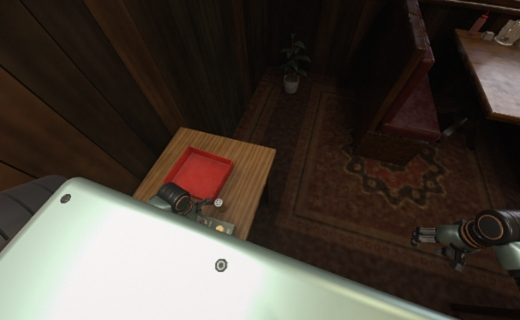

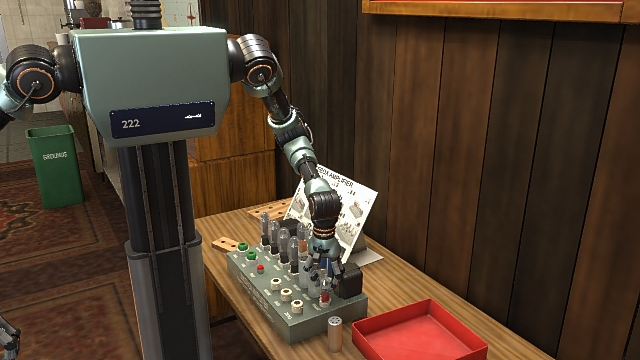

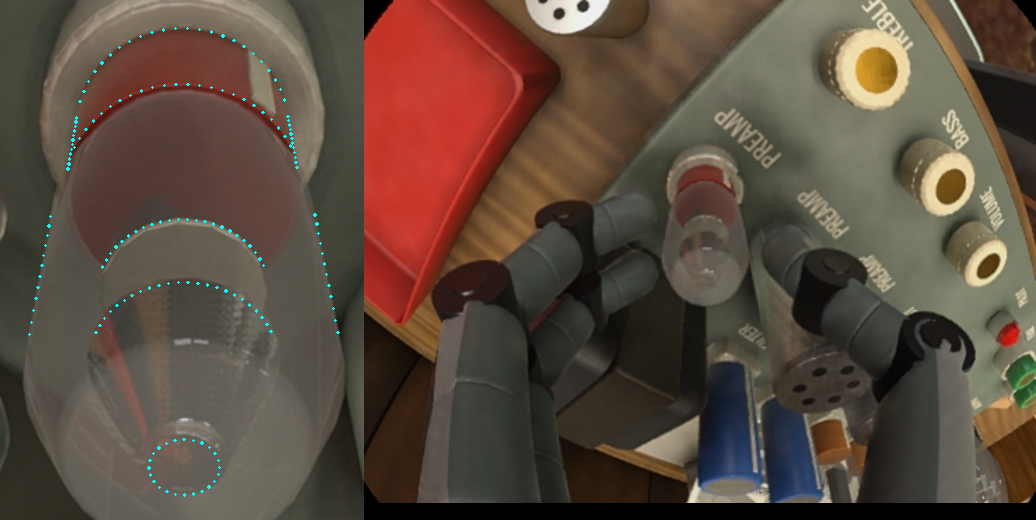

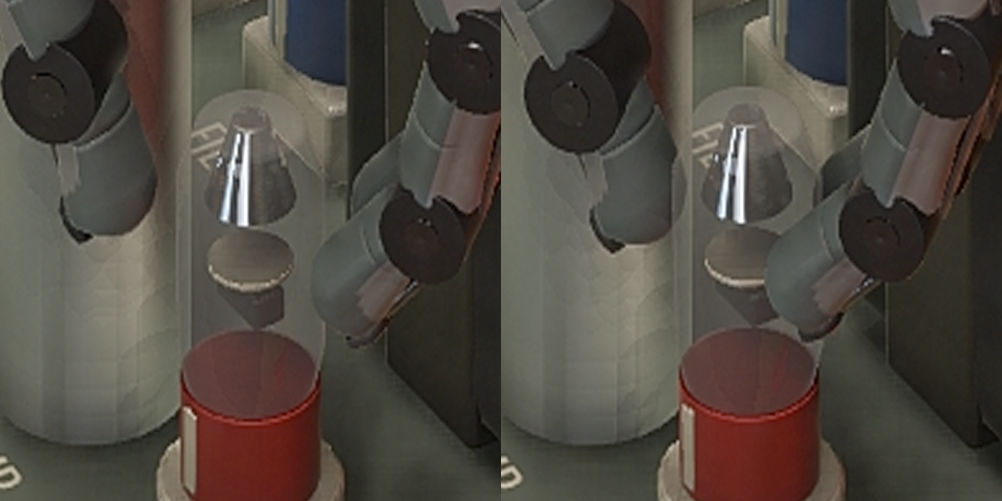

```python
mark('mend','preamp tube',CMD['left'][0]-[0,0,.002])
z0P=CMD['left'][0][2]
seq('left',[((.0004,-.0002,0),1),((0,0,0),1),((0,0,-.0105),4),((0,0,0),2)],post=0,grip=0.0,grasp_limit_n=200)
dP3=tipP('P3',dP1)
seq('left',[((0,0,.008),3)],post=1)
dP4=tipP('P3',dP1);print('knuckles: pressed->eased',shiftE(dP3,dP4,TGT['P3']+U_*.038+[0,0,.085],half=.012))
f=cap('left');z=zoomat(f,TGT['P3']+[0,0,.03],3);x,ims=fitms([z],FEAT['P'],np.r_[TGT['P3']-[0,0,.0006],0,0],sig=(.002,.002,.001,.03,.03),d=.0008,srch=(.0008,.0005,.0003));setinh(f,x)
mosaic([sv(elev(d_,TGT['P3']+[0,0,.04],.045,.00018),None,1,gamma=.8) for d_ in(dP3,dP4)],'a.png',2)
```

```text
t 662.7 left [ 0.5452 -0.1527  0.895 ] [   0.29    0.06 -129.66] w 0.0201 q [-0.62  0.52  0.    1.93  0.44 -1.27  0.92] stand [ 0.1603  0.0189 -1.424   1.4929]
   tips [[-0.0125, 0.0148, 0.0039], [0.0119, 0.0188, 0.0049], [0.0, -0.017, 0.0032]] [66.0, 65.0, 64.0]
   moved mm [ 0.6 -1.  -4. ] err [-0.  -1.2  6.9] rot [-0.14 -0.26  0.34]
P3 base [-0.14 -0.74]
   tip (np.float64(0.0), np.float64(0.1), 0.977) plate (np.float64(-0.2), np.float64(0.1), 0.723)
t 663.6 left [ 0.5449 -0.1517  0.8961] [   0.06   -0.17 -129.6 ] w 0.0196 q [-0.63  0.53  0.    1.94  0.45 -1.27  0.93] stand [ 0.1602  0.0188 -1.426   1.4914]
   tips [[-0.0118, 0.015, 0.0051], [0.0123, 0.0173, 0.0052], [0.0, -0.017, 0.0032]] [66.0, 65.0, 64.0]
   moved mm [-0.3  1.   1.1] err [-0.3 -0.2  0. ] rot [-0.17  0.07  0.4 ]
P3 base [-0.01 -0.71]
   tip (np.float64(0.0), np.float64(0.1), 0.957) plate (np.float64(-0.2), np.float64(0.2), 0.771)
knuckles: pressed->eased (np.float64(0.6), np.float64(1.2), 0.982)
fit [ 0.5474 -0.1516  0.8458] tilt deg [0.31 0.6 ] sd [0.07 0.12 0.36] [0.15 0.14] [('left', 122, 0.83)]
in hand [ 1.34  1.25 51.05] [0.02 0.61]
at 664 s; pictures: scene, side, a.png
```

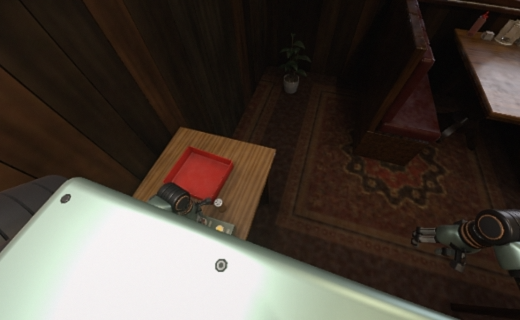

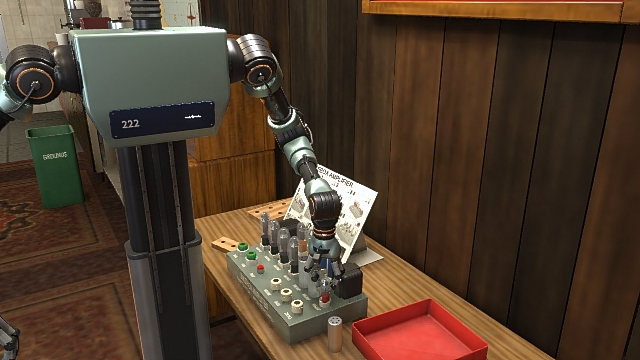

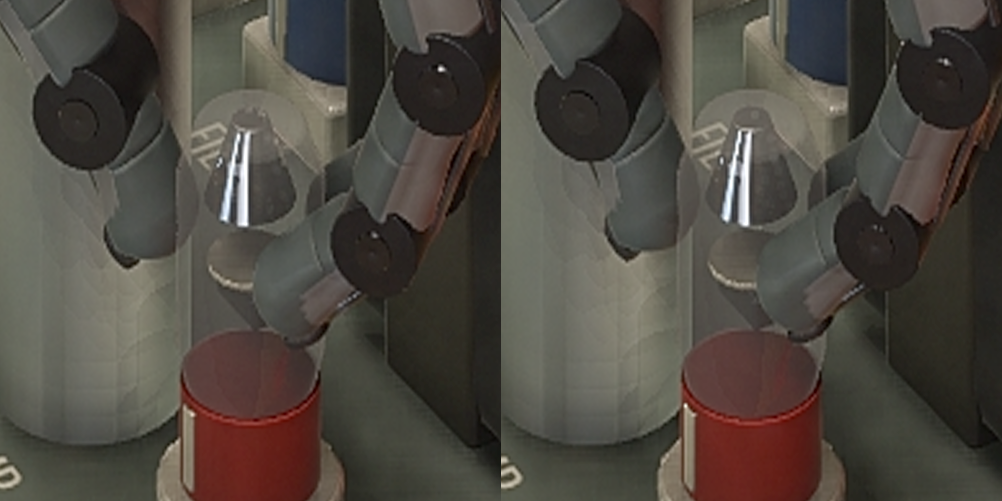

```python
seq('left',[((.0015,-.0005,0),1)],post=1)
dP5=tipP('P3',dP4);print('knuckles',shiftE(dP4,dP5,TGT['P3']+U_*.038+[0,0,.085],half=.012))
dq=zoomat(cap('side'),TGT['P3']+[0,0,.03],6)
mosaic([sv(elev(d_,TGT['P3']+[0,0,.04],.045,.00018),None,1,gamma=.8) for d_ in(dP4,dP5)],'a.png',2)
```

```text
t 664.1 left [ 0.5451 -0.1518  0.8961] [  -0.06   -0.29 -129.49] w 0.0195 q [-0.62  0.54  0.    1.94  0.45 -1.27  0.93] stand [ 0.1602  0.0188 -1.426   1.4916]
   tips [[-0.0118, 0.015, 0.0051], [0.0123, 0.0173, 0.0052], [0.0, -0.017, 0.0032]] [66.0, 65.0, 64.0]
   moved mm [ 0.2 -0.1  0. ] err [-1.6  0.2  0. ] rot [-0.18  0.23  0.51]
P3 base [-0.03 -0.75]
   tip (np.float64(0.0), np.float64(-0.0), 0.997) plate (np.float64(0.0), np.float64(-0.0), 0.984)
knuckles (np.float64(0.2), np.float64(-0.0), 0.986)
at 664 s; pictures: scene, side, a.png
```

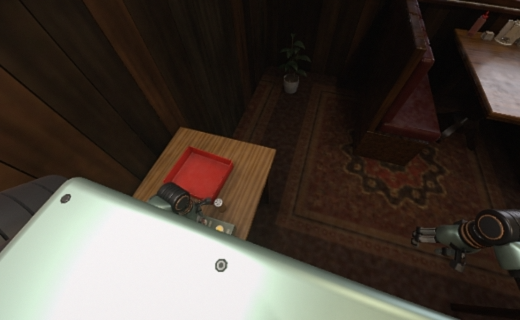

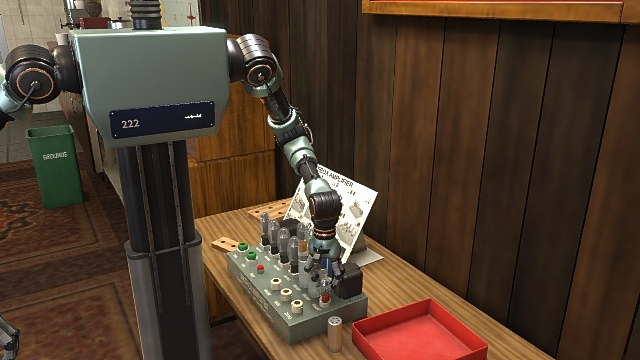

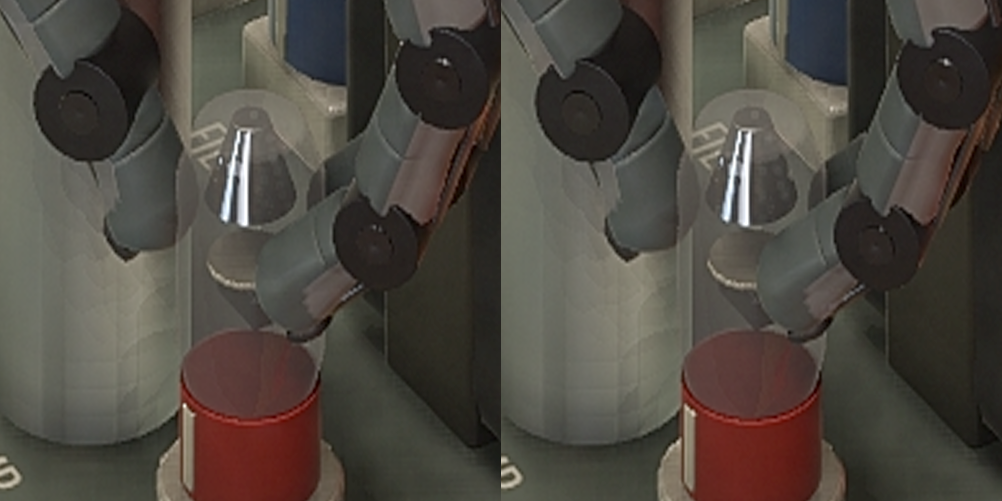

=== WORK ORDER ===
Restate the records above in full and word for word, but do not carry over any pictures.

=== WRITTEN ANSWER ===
```python
mark('mend','preamp tube',CMD['left'][0]-[0,0,.002])
z0P=CMD['left'][0][2]
seq('left',[((.0004,-.0002,0),1),((0,0,0),1),((0,0,-.0105),4),((0,0,0),2)],post=0,grip=0.0,grasp_limit_n=200)
dP3=tipP('P3',dP1)
seq('left',[((0,0,.008),3)],post=1)
dP4=tipP('P3',dP1);print('knuckles: pressed->eased',shiftE(dP3,dP4,TGT['P3']+U_*.038+[0,0,.085],half=.012))
f=cap('left');z=zoomat(f,TGT['P3']+[0,0,.03],3);x,ims=fitms([z],FEAT['P'],np.r_[TGT['P3']-[0,0,.0006],0,0],sig=(.002,.002,.001,.03,.03),d=.0008,srch=(.0008,.0005,.0003));setinh(f,x)
mosaic([sv(elev(d_,TGT['P3']+[0,0,.04],.045,.00018),None,1,gamma=.8) for d_ in(dP3,dP4)],'a.png',2)
```

```text
t 662.7 left [ 0.5452 -0.1527  0.895 ] [   0.29    0.06 -129.66] w 0.0201 q [-0.62  0.52  0.    1.93  0.44 -1.27  0.92] stand [ 0.1603  0.0189 -1.424   1.4929]
   tips [[-0.0125, 0.0148, 0.0039], [0.0119, 0.0188, 0.0049], [0.0, -0.017, 0.0032]] [66.0, 65.0, 64.0]
   moved mm [ 0.6 -1.  -4. ] err [-0.  -1.2  6.9] rot [-0.14 -0.26  0.34]
P3 base [-0.14 -0.74]
   tip (np.float64(0.0), np.float64(0.1), 0.977) plate (np.float64(-0.2), np.float64(0.1), 0.723)
t 663.6 left [ 0.5449 -0.1517  0.8961] [   0.06   -0.17 -129.6 ] w 0.0196 q [-0.63  0.53  0.    1.94  0.45 -1.27  0.93] stand [ 0.1602  0.0188 -1.426   1.4914]
   tips [[-0.0118, 0.015, 0.0051], [0.0123, 0.0173, 0.0052], [0.0, -0.017, 0.0032]] [66.0, 65.0, 64.0]
   moved mm [-0.3  1.   1.1] err [-0.3 -0.2  0. ] rot [-0.17  0.07  0.4 ]
P3 base [-0.01 -0.71]
   tip (np.float64(0.0), np.float64(0.1), 0.957) plate (np.float64(-0.2), np.float64(0.2), 0.771)
knuckles: pressed->eased (np.float64(0.6), np.float64(1.2), 0.982)
fit [ 0.5474 -0.1516  0.8458] tilt deg [0.31 0.6 ] sd [0.07 0.12 0.36] [0.15 0.14] [('left', 122, 0.83)]
in hand [ 1.34  1.25 51.05] [0.02 0.61]
at 664 s; pictures: scene, side, a.png
```




```python
seq('left',[((.0015,-.0005,0),1)],post=1)
dP5=tipP('P3',dP4);print('knuckles',shiftE(dP4,dP5,TGT['P3']+U_*.038+[0,0,.085],half=.012))
dq=zoomat(cap('side'),TGT['P3']+[0,0,.03],6)
mosaic([sv(elev(d_,TGT['P3']+[0,0,.04],.045,.00018),None,1,gamma=.8) for d_ in(dP4,dP5)],'a.png',2)
```

```text
t 664.1 left [ 0.5451 -0.1518  0.8961] [  -0.06   -0.29 -129.49] w 0.0195 q [-0.62  0.54  0.    1.94  0.45 -1.27  0.93] stand [ 0.1602  0.0188 -1.426   1.4916]
   tips [[-0.0118, 0.015, 0.0051], [0.0123, 0.0173, 0.0052], [0.0, -0.017, 0.0032]] [66.0, 65.0, 64.0]
   moved mm [ 0.2 -0.1  0. ] err [-1.6  0.2  0. ] rot [-0.18  0.23  0.51]
P3 base [-0.03 -0.75]
   tip (np.float64(0.0), np.float64(-0.0), 0.997) plate (np.float64(0.0), np.float64(-0.0), 0.984)
knuckles (np.float64(0.2), np.float64(-0.0), 0.986)
at 664 s; pictures: scene, side, a.png
```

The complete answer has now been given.